だから、誰も土星になど行って実物の輪を見てきた訳ではないから、土星の周りには輪が“存在する”などとは断定できないはずなのだが、ホイヘンスはこれを断定してしまった。

そうして、その土星の輪が実際に存在する証拠を大勢の人達に見せようとして作ったのが幻灯機マジック・ランタン(プロジェクター)だった。

もちろん、インチキをしようとして作ったのだからさすがに恥ずかしかったのだろう。

本人も作ってすぐに後悔したらしく、弟への手紙には「自分が作ったと知られたら家名を汚すことになるから何とか公表するのを止めてくれ。」と書いたのだが、結局、彼の父親が当時のフランス国王ルイ14世の前で公表してしまい、止められなくなった。


その後、この幻灯機マジック・ランタン(プロジェクター)はフランス、イタリア、デンマークとヨーロッパ各国で販売されるようになり、もっぱら悪魔や死神の絵といった恐怖ホラー画像を見せつけて人々を脅かし、「この絵を見たら数日後に死ぬ」といったような噂話デマまで垂れ流して宣伝し、18世紀になる頃には日本で言う紙芝居屋に似た幻灯機を使って物語を話す幻灯機芝居屋が各地に現れるようになった。

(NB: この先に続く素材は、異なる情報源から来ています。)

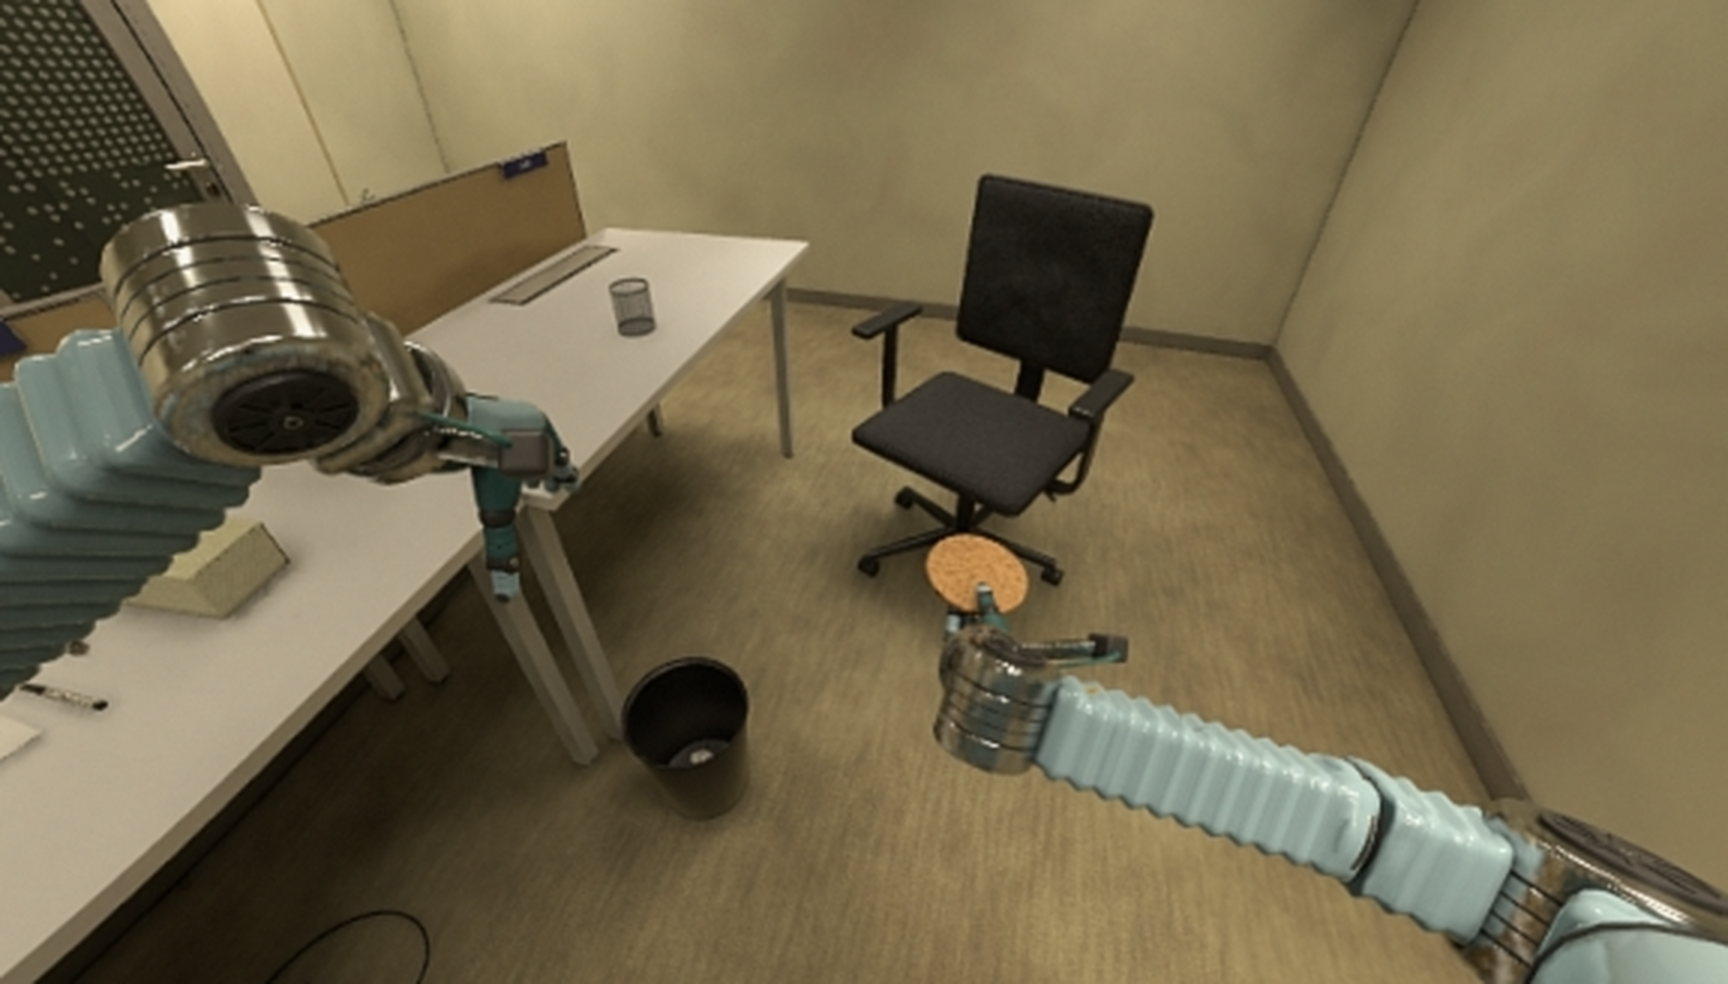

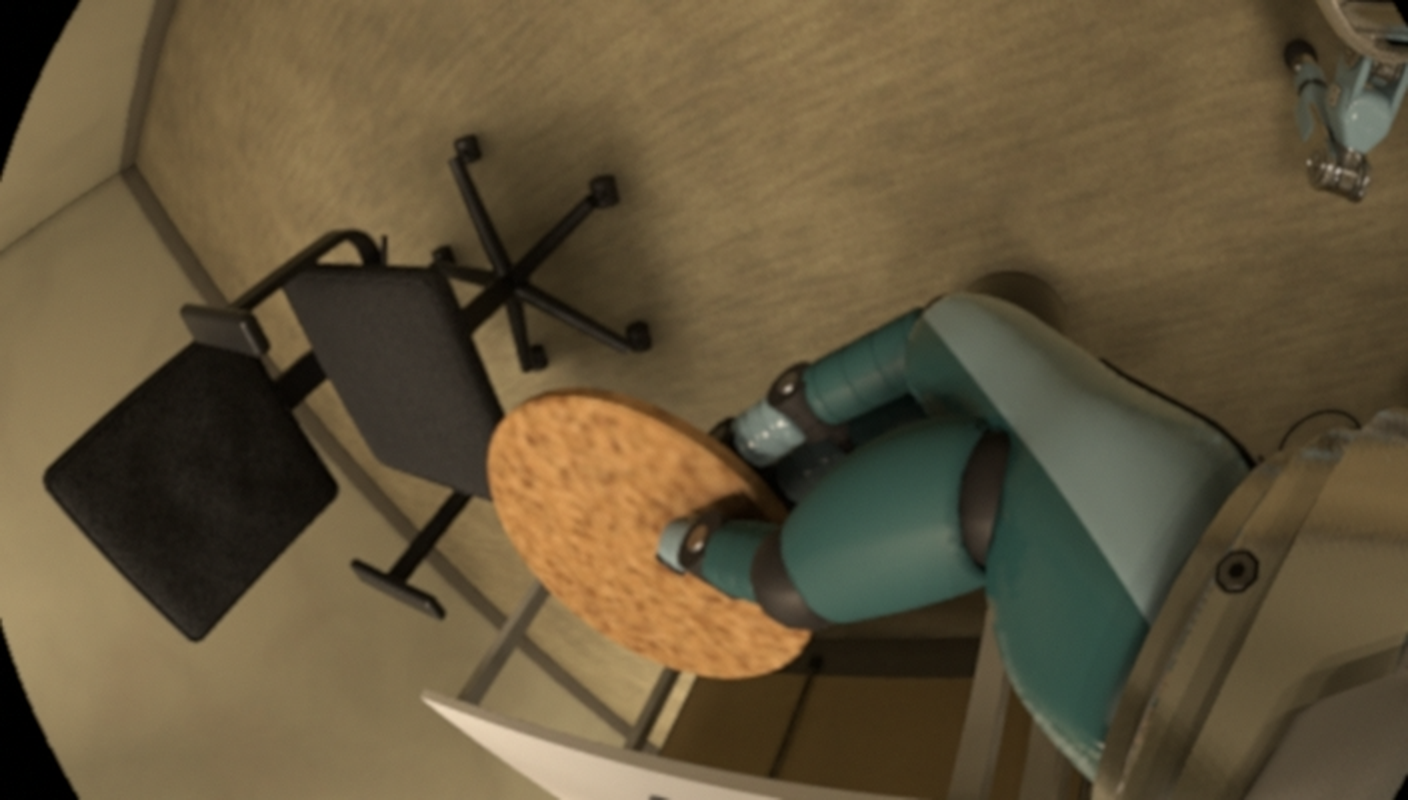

19世紀になると分厚いガラスに描かれていた絵が薄いガラスに描かれるようになり、次に光に化学反応して塩化銀が画像の形で浮き上がってくるようガラスに銀化合物とゼラチンを塗った乾板かんぱんと呼ばれるものにして写真を撮るようになり、ガラスも柔らかいセルロイド(プラスチック)にして巻物ロールに変え、そして連続した写真を撮って動く映像を映画として公開できるようにもなっていった。

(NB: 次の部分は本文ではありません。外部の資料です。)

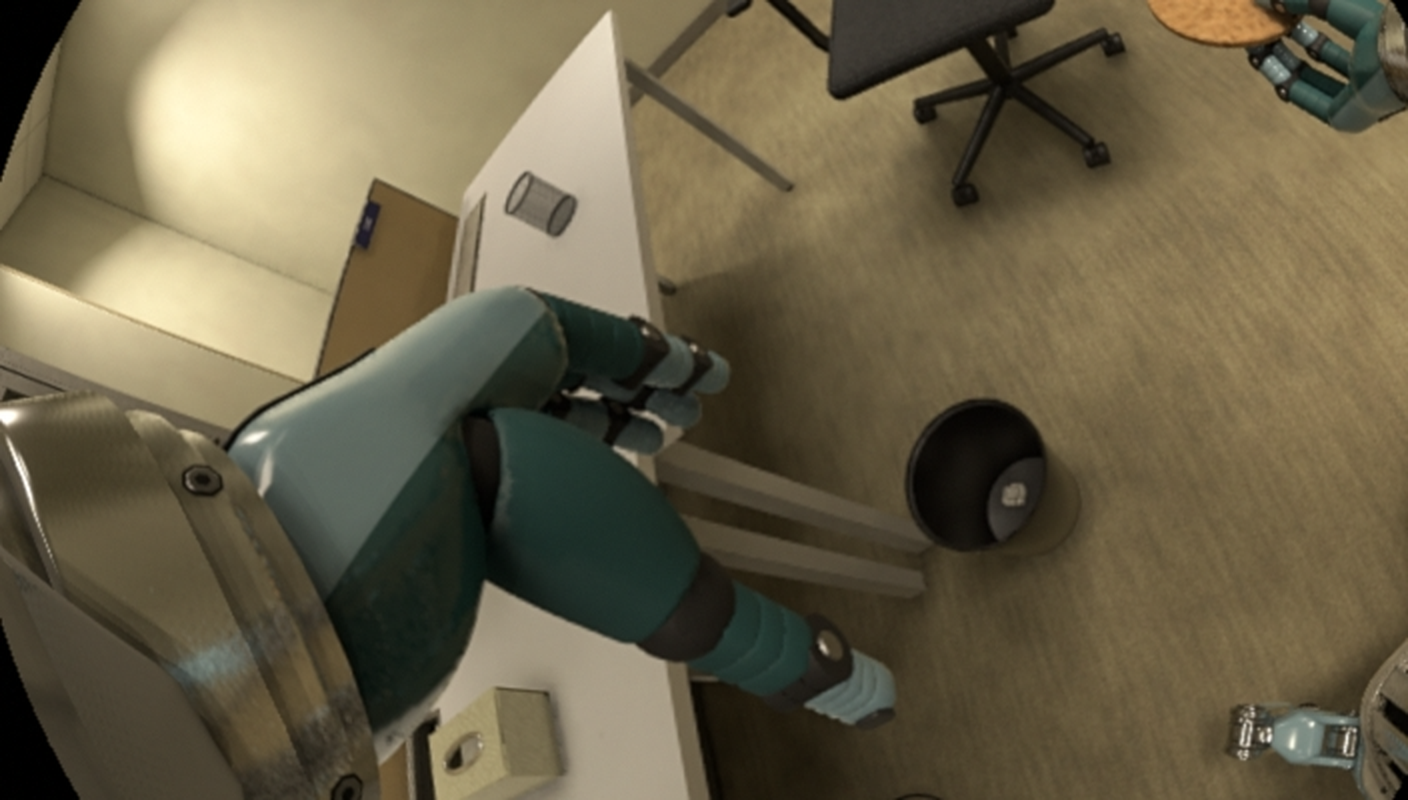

こうして、今日ではレンズを通してガラスやセルロイドに焼き付けてきた光を電気信号に変えてテレビや携帯電話、パソコンなどに転送し、多くの人達に月や火星、土星といった天体の動画を見せられるようにもなったが、その技術でもって撮影された動画が果たして真実を映しているかどうかは誰にも断定できない。


だって、誰も実際に月や火星、土星に行って見てきたことなどないのだから。